Entre 27 y 40% de las mujeres de América Latina y el Caribe ha sufrido violencia por parte de sus parejas, estima la Organización Mundial de la Salud (OMS), lo que ha hecho prender las alarmas en ONU Mujeres.

Esta situación “se está manifestando en múltiples y crecientes formas, que van desde el acoso verbal en las calles, trata, violencia doméstica y mutilación genital femenina, hasta feminicidios”, dice Luiza Carvalho, directora regional de ONU Mujeres.

Esta difícil realidad a la que se refiere la directiva se refleja en cifras de la Oficina de Naciones Unidas contra la Droga y el Delito (UNODC). Según este órgano, el número de feminicidios en la región en 2016 ascendió a 1,829, una cifra que no comprende datos de México ni de Brasil.

“Aún cuando no se cuenta con un dato comparable para estos dos países (México y Brasil), sabemos que el número aumentaría significativamente, pues los asesinatos de mujeres ascienden a 2,818 en el caso de México y 4,621 en el de Brasil, de acuerdo con datos de Inegi y el Atlas de la Violencia de Ipea e FBSPI 2017”, señala Luiza Carvalho.

Un apunte que hace la directora regional de ONU Mujeres es que los feminicidios, incluidos los relacionados con violencia sexual, no son notificados de manera precisa, o no están debidamente clasificados por las autoridades. En todo caso, los datos disponibles sobre la desaparición de mujeres, algunas vinculadas a feminicidio, ofrecen mayor comprensión de la magnitud de esta problemática. Por ejemplo, en México más de 3,174 mujeres desaparecieron (70% de ellas de entre 10 y 17 años) en 2017, según datos del Observatorio Ciudadano Nacional del Feminicidio.

“La región sigue siendo desafiada –menciona Luiza Carvalho– por los altos niveles de iniciación sexual temprana de las niñas, vinculadas a violencia sexual en su entorno doméstico, relaciones transgeneracionales entre niñas y hombres mayores, y un nivel alarmante de embarazo en la adolescencia (64 por cada 1,000 embarazos)”.

 

El hogar es uno de los lugares que ONU Mujeres ha detectado donde más violencia se genera en contra de las mujeres, pero no es el único. También ocurre en el transporte público, en las calles, en lugares de trabajo y en espacios educativos.

“En América Latina tenemos una cultura de alta tolerancia hacia la violencia contra las mujeres y las niñas. La violencia se normaliza; es vista como parte de la vida de las mujeres y la impunidad llega a cerca de 95% en algunos países de la región”, añade Luiza Carvalho.
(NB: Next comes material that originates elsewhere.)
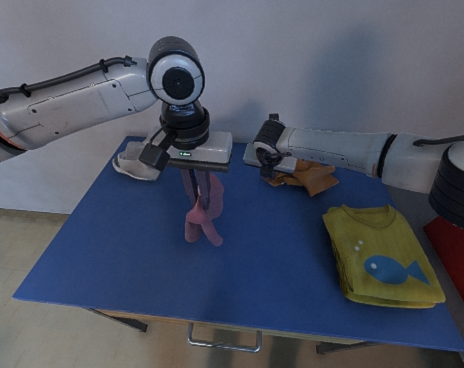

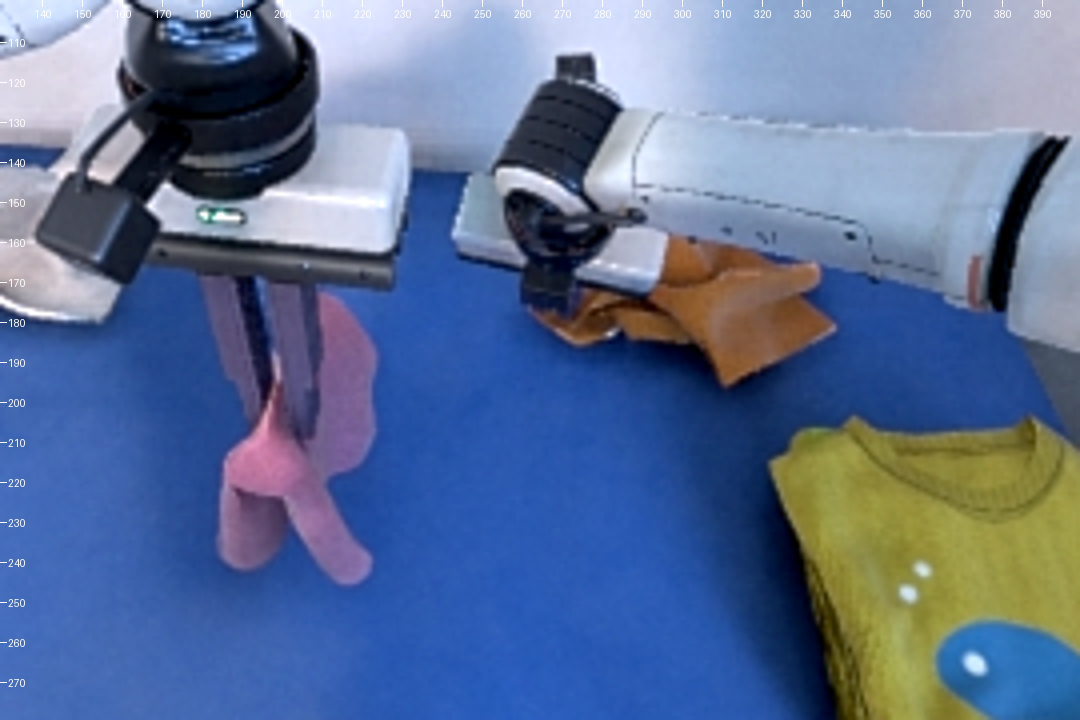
Actualmente, ONU Mujeres busca que los países adopten el Protocolo en el desarrollo de legislación especializada sobre feminicidio e impulsa la creación de herramientas para investigar y castigar adecuadamente todas las formas de violencia contra las mujeres, incluyendo el feminicidio. Brasil fue el primer país en adaptar el Protocolo en marzo de 2015. También apoya la adaptación del Protocolo en Argentina y Guatemala, y su extensión a Honduras.
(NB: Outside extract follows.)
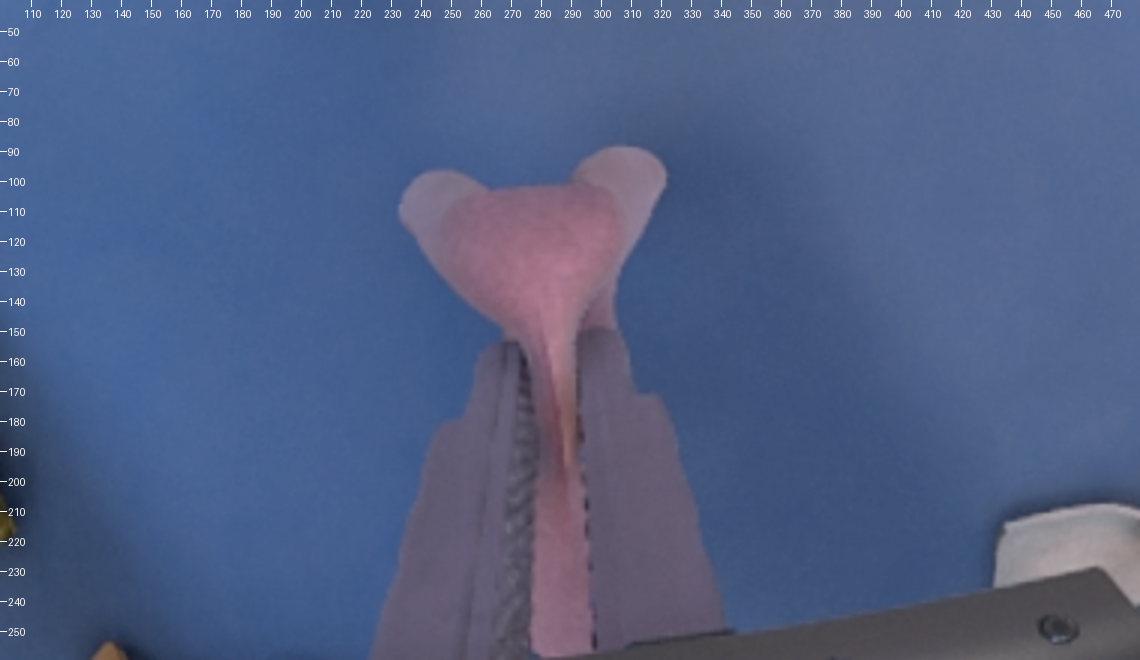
Una de las iniciativas más importantes de ONU Mujeres es Spotlight, impulsada por la Unión Europea (UE) y las Naciones Unidas para la eliminación de la violencia contra las mujeres y niñas en América Latina. Fue lanzada en septiembre en la ciudad de Nueva York en el marco de la Asamblea General de las Naciones Unidas. Se trata de una alianza global, plurianual, que realizará una inversión inicial de 500 millones de euros en el mundo, de los cuales 55 millones serán destinados a América Latina.
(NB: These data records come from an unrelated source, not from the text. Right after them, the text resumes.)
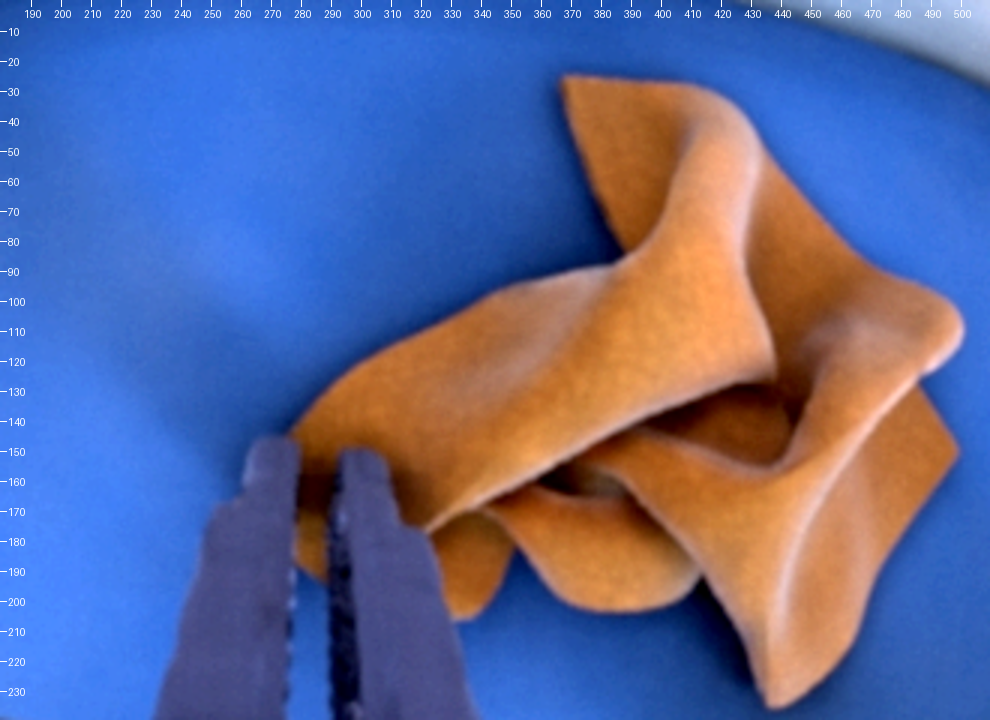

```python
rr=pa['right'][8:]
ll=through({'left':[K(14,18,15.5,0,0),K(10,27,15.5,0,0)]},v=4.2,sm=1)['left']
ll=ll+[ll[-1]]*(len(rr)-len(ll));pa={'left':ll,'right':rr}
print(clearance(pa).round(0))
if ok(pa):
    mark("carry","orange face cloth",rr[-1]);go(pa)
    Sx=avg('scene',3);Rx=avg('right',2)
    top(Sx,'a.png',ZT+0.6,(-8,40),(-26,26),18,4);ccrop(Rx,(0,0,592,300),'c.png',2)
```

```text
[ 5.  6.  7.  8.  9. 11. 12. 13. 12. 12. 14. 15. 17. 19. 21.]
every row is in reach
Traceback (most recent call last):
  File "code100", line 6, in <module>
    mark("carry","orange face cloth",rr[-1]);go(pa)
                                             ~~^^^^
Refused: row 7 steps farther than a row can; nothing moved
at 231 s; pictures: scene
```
A través de esta iniciativa se pretende la implicación y participación de gobiernos, grupos de lucha por los derechos de las mujeres y de la sociedad civil. En América Latina la iniciativa se concentra en la eliminación de la manifestación más extrema de la violencia, el femicidio, y será implementada en cinco países: Argentina, El Salvador, Guatemala, Honduras y México, y contará también con un programa regional.  Próximamente el programa arrancará también en el Caribe, con una asignación de recursos por definir.

 

Otro proyecto que se impulsa es el de Ciudades Seguras. Este programa se enfoca en la recopilación de datos de rutina sobre violencia sexual y otras formas de violencia en los espacios públicos, la implementación de nuevas iniciativas de seguridad en el transporte, la mejora de los mecanismos de los organismos encargados de hacer cumplir la ley para examinar los delitos y la realización de talleres para sensibilizar a hombres y niños. ONU Mujeres ya ha iniciado la aplicación de este programa en México, Guatemala, Bolivia, Colombia, Ecuador, Uruguay, República Dominicana y Honduras.